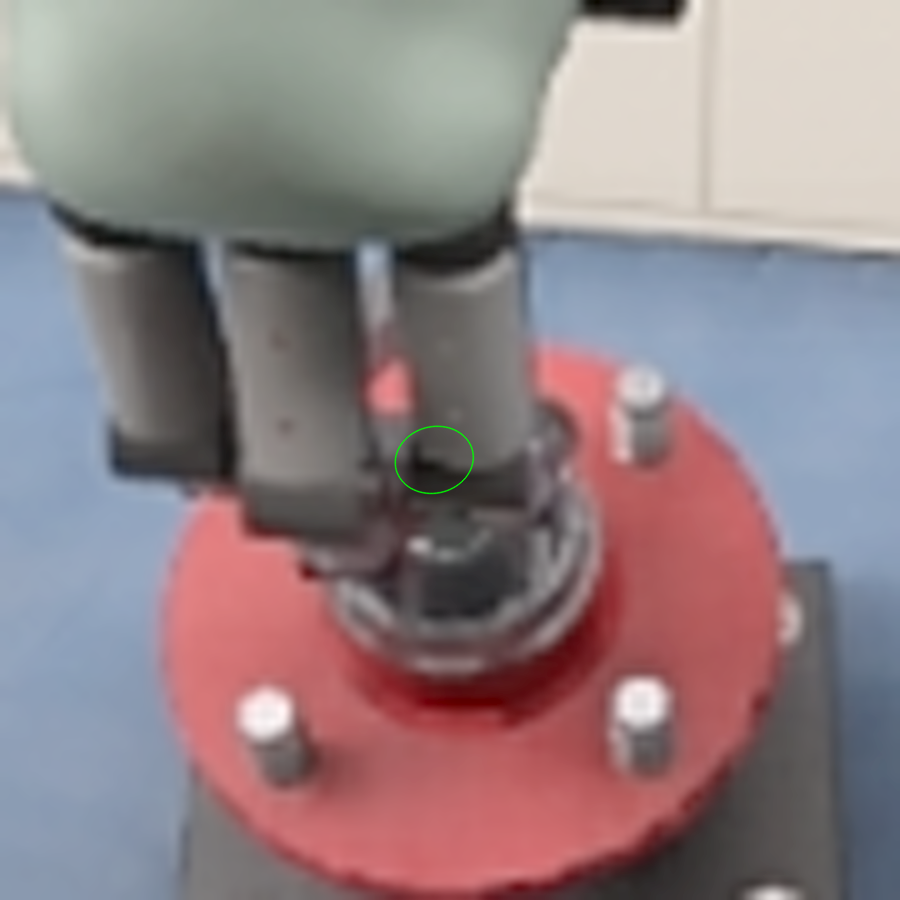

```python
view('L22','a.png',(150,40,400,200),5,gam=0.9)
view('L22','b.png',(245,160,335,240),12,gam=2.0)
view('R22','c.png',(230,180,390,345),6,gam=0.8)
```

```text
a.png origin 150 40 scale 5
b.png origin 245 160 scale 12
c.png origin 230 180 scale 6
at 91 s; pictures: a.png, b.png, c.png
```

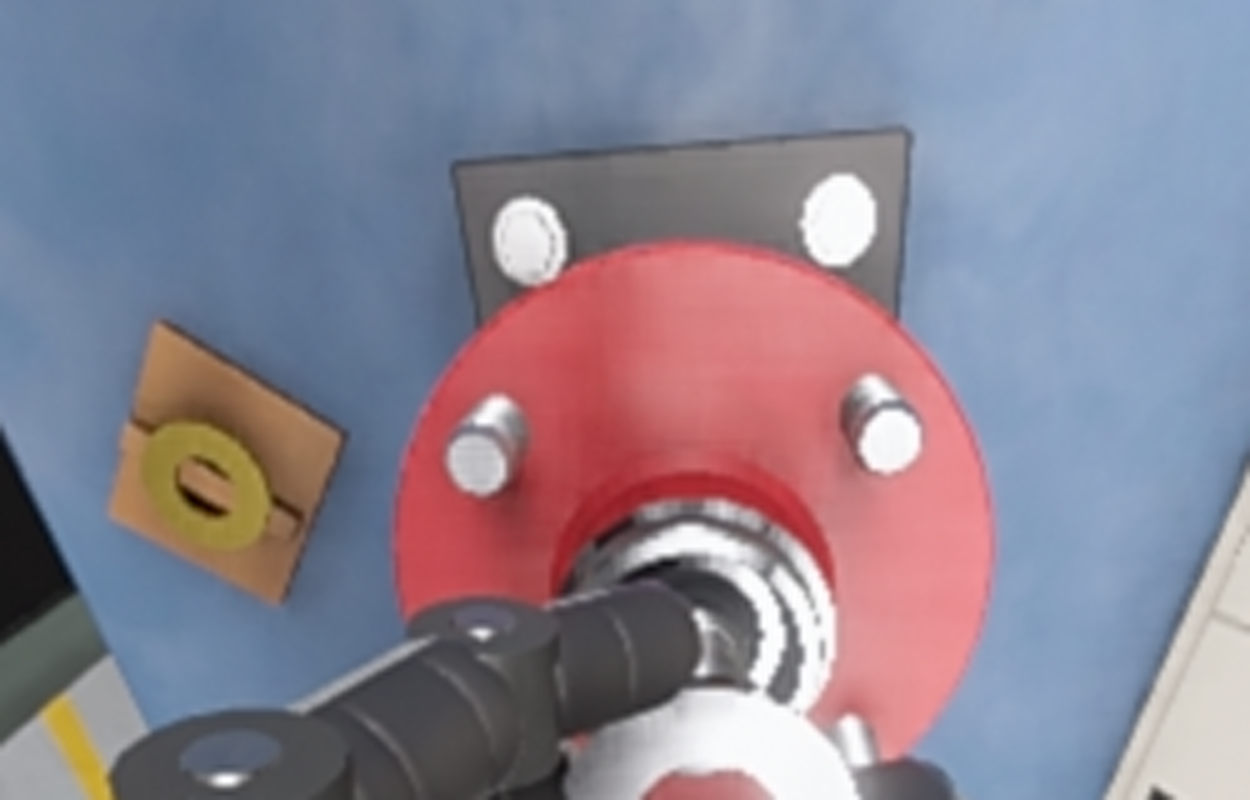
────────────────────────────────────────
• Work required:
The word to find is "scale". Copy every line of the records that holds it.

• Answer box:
a.png origin 150 40 scale 5
b.png origin 245 160 scale 12
c.png origin 230 180 scale 6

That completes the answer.